Well, after looking at this, I just realized that it's only the slide show, not the whole dvd.  But, you get the idea (Erin--you're probably the only one looking at it anyway).

Sunday, July 10, 2011

Babies!

One:

Okay, so Michael came over today and showed me how to do some stuff with my pictures.  I feel foolish that I've had this computer, with this capability (and much more) for two years now, and have never even tried to do this.  Of course, I guess I really haven't had the time until the last couple of months, have I?  I've spent, now, probably 5 hours today on this.  The latest thing I did was upload it to YouTube so that I could share it with a few people.  But, I think the music did not load with it.  Don't know why.  Still gonna be working on that, I guess.  Thanks Michael!!!

Two:

I found out that YouTube won't let me upload it with the music attached, because of those pesky copyright issues.  (I guess I should just compose my own music?  I don't think so.)  Soooo, I'm attempting to upload the video directly here.  We'll see how that works.

Three:

Here's the video, WITH the music (I hope).  Please remember, this is just a first attempt, trying out different things, etc., with no real overriding theme or plan.  The next one will be LOTS better, at least that's my hope at this point.




Hoping this works.  All I have to say is now I've found yet another way to spend (waste?) my time.
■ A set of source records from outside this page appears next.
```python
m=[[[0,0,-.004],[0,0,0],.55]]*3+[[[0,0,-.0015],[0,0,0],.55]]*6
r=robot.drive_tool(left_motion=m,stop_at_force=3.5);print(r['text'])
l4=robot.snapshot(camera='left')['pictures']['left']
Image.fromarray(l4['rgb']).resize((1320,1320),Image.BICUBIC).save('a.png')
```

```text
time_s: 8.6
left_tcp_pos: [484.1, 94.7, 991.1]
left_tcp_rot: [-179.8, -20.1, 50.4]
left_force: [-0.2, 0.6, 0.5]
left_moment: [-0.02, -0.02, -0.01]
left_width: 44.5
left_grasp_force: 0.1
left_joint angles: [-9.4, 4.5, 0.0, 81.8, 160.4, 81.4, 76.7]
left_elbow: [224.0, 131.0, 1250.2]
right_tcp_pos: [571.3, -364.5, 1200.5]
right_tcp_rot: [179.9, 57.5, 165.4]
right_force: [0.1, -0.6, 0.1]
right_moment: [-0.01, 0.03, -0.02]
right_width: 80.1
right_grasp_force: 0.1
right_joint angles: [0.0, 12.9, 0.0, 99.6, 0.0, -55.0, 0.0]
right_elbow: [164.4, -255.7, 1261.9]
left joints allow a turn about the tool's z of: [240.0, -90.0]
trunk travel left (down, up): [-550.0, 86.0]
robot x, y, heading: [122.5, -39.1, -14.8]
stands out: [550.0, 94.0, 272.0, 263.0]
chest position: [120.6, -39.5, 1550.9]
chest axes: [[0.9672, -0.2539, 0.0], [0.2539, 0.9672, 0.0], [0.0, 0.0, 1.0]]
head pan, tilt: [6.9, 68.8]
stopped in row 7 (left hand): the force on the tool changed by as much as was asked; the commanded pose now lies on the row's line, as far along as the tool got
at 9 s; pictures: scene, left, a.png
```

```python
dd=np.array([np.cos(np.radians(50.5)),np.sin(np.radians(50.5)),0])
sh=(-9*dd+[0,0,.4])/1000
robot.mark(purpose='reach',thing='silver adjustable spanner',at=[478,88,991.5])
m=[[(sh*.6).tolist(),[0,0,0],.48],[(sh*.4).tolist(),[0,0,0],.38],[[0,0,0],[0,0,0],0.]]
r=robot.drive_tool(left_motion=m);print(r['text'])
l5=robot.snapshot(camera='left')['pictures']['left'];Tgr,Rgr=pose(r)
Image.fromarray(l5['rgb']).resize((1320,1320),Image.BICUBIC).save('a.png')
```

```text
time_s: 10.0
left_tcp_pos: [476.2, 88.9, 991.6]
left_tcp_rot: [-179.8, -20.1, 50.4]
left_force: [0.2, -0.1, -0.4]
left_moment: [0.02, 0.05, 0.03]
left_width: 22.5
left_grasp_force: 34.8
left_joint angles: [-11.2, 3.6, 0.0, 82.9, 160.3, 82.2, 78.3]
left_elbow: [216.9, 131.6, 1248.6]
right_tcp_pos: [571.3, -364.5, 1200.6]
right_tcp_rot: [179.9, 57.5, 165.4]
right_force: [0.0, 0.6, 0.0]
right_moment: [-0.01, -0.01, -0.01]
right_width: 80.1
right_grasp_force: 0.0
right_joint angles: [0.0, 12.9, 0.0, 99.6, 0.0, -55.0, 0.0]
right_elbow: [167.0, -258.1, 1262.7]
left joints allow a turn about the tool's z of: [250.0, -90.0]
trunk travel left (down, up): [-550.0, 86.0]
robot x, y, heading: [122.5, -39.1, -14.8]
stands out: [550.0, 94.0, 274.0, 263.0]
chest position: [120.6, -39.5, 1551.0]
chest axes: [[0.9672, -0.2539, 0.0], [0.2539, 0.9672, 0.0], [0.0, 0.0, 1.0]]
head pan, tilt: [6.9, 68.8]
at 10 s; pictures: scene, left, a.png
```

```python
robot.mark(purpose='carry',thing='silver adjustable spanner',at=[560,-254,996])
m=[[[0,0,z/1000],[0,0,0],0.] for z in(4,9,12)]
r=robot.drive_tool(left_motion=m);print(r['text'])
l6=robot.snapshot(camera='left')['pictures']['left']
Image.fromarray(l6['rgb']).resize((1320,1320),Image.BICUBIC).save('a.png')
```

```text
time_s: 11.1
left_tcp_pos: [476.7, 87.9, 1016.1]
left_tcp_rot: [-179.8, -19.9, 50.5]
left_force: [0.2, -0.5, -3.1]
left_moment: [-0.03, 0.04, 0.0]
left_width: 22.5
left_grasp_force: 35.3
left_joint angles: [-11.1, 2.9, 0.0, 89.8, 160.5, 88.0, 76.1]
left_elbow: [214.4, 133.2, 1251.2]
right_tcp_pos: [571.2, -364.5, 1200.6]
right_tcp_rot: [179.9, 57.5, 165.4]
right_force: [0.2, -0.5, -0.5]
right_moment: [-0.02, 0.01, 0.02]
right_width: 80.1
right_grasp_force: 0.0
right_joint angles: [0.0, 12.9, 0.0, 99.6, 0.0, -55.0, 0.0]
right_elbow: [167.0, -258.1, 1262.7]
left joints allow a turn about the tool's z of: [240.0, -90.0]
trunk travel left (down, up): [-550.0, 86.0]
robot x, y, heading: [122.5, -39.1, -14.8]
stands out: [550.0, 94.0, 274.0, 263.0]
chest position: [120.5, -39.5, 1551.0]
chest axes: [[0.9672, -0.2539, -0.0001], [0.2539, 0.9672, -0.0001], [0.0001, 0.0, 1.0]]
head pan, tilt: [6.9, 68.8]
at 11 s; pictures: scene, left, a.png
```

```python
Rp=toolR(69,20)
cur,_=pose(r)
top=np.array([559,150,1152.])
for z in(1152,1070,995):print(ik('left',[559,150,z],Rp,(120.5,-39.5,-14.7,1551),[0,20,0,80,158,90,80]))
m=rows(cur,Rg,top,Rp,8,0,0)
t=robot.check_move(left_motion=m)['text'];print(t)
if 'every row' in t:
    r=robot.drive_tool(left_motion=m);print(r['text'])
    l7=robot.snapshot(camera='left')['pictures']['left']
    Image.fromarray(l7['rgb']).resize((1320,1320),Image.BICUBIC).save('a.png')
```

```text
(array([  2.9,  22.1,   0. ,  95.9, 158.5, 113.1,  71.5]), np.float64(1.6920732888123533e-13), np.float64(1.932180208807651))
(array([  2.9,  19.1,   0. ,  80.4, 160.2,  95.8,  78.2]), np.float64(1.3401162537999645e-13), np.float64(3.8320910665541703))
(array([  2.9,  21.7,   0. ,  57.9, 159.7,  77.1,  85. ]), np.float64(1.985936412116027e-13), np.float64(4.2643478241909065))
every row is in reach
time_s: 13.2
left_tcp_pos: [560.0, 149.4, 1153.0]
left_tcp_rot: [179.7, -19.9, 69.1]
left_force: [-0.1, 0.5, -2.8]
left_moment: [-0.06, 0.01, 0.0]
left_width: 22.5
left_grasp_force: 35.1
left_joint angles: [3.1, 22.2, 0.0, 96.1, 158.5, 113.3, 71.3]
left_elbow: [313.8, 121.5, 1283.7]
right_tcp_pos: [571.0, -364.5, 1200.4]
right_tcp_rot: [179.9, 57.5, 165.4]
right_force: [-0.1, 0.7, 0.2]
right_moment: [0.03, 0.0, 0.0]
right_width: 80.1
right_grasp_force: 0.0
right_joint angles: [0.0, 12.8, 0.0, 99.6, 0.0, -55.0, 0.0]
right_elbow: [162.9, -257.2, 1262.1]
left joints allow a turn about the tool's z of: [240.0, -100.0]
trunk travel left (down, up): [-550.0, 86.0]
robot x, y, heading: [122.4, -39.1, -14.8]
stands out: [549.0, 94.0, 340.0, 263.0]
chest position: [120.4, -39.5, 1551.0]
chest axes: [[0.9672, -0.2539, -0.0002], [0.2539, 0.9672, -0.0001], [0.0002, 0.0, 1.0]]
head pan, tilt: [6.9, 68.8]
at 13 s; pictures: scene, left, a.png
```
Not that I needed one.  Oh wait, how can it be wasted time if I'm enjoying it so much!  Isn't that what this whole retirement thing is about?  Oh don't I just love the R-word!!!

Tuesday, July 5, 2011

How many shots does it take?

For the 4th of July, Erin & Jeff brought the kids over for fireworks (still legal here).  My goal for the day, besides the fireworks, was to get a good (dare I ask for great?) picture of the three kids together.  

I started out with just the boys.  Thought I'd get one of them together before we added Kayla.  Such sillies!

I especially love these faces.  This was after we'd reminded them to just sit still and look natural, that I just wanted one "good" picture!

Then we put Kayla in the chair with them.  She wore her new 4th of July dress that I had just finished that morning, and I wanted a picture of her modeling it.


So, we added her to the group...



That was it.  She was done!  So, photo shoot plans on hold, just waiting for another opportunity.
Later on, we noticed they were all together, looking cute, and decided to try again...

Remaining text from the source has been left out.